Movie Review: ‘Dear Zindagi’ makes you go ‘Dear Movie’

Dear Zindagi is a mirror of the youth of today.



Sometimes there are films that do not have much of a story, yet are so beautiful in conveying the complexity of human relationships and emotions. One looks at those films and sees himself/herself in the characters and laughs, cries, and loves with them. The newly released Dear Zindagi falls into that very category.

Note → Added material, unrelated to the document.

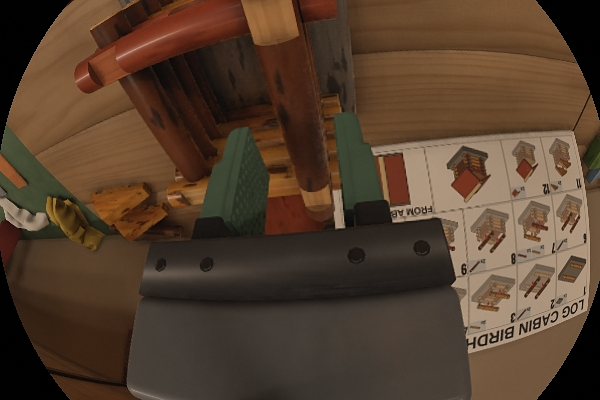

Directed by Gauri Shinde of English Vinglish fame, and wife of director R. Balki, Dear Zindagi is a mirror of the youth of today. Often times, we find ourselves confused about our relationships, how we feel, and how to tackle our conflicting emotions. We seek a place where we can find ourselves and find answers as to why life is the way it is. Ultimately, it is us who make things harder for ourselves. We are bogged down by the past and we actually need to look toward the future and start afresh. This is the core message of the movie, a message that actually should resonate not only with the youth, but each and every one of us.

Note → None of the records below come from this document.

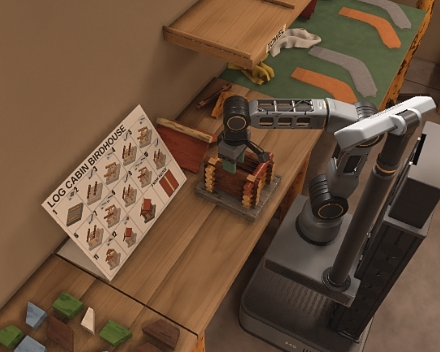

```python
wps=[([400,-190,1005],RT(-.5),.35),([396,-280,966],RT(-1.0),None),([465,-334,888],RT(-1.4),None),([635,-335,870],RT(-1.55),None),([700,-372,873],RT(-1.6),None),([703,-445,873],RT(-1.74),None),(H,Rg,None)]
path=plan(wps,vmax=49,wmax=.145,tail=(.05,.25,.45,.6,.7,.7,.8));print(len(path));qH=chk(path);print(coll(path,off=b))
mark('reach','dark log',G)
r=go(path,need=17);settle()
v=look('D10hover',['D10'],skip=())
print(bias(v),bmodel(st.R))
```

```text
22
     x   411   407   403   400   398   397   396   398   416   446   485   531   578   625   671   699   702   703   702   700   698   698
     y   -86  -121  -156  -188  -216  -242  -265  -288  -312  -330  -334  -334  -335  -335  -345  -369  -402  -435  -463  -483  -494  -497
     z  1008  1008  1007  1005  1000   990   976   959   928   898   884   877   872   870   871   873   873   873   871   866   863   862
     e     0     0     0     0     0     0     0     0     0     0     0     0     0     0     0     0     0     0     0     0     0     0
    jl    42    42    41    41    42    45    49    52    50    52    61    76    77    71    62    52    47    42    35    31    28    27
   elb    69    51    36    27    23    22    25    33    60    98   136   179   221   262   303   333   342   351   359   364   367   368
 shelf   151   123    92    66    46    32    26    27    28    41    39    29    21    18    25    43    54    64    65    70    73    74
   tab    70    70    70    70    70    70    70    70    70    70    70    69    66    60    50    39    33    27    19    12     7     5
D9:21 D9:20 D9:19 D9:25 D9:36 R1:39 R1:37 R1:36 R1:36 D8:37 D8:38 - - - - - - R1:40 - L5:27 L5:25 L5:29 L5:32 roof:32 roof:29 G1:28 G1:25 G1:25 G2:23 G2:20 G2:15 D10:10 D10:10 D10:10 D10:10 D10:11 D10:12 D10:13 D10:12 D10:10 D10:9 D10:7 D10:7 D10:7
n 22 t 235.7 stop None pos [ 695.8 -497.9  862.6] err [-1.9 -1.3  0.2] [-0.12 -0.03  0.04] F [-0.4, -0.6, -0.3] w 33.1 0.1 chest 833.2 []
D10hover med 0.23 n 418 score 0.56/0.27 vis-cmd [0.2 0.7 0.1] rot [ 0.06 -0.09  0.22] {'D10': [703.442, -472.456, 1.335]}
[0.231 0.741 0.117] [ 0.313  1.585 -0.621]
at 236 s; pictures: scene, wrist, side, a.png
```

I was excited the day the movie was announced simply by the sheer might of the people involved. Of course, Alia Bhatt and Shahrukh Khan are the main draws, but I was also intrigued by the announcement of Kunal Kapoor and Ali Zafar in the cast, both underrated actors. Karan Johar and Gauri Khan were the producers, and they are both known for producing highly profitable ventures, meaning the film couldn’t go wrong in terms of entertaining. Most of all, knowing that Gauri Shinde was the director, I was excited to see SRK do a film outside of his comfort zone of romance and masala. His next few projects are all diverse, starting with this one, and I was looking forward to seeing what the real actor in him now desires to do.

Dear Zindagi tells the story of Kaira aka Koko (Alia) who is a commercial/film cinematographer. She has real commitment issues, faces many questions about her life choices and decisions, and in a time of need, does not know where to go to seek help. Enter Dr. Jehangir “Jag” Khan (Shahrukh), a psychologist with unorthodox methods, who Kaira begins seeing for help. Does Jag help Kairasolve her problems? Does Kaira find the love she is seeking? What is driving Kaira’s restlessness? See the film to find out.

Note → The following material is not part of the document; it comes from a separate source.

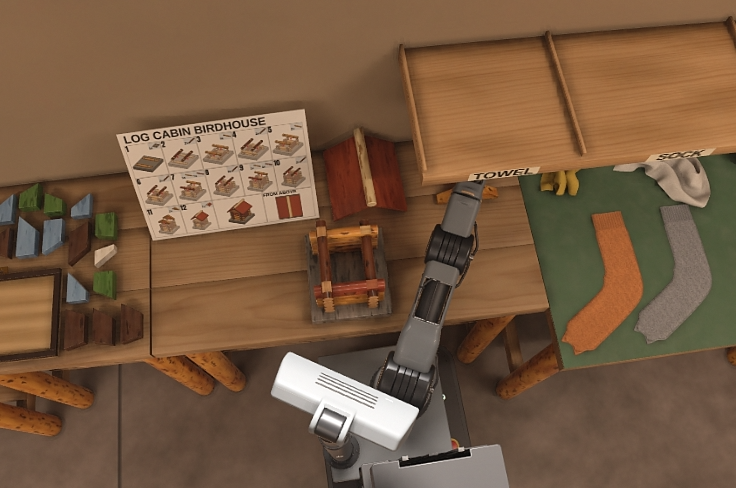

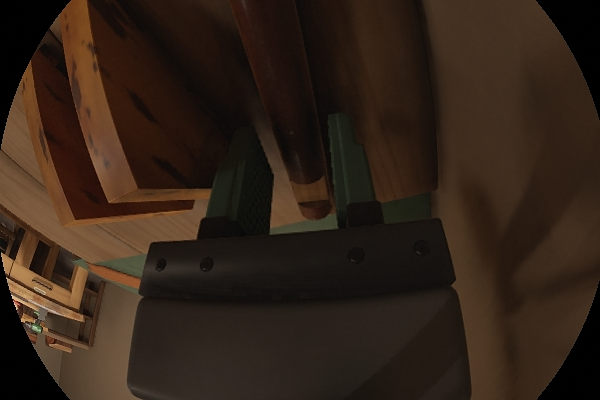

I think it would be an understatement to say that Alia performed well. At such a young age, she is showing the maturity a performer shows after 30. This film rest solely on her shoulders, and she delivers in each and every scene and with each expression. She is completely believable as a normal, every day young woman going through the journey of life. One particular sequence, where she bursts out against her parents, is incredibly done. If she does not win “Best Actress” this year, it will be a tragedy.

SRK is his charming self as Jag. It is an interesting choice for him to make as a superstar, to play a therapist with absolutely no larger than life attributes. He does not even sing a song or dance. In fact, the beauty of this character is that one never really learns much about him. Why is he the way he is? What is his backstory? Why is there pain and eccentricity in this character’s demeanor? The mystery behind this character makes him all the more interesting and, truthfully, because the focus is on Alia, there was no need to learn more about him. He is a supporting character. However, his mere presence is enough to satisfy audiences and make them wonder at the same time. SRK is there throughout the movie, but is not the lead. Yet, he leaves an impact.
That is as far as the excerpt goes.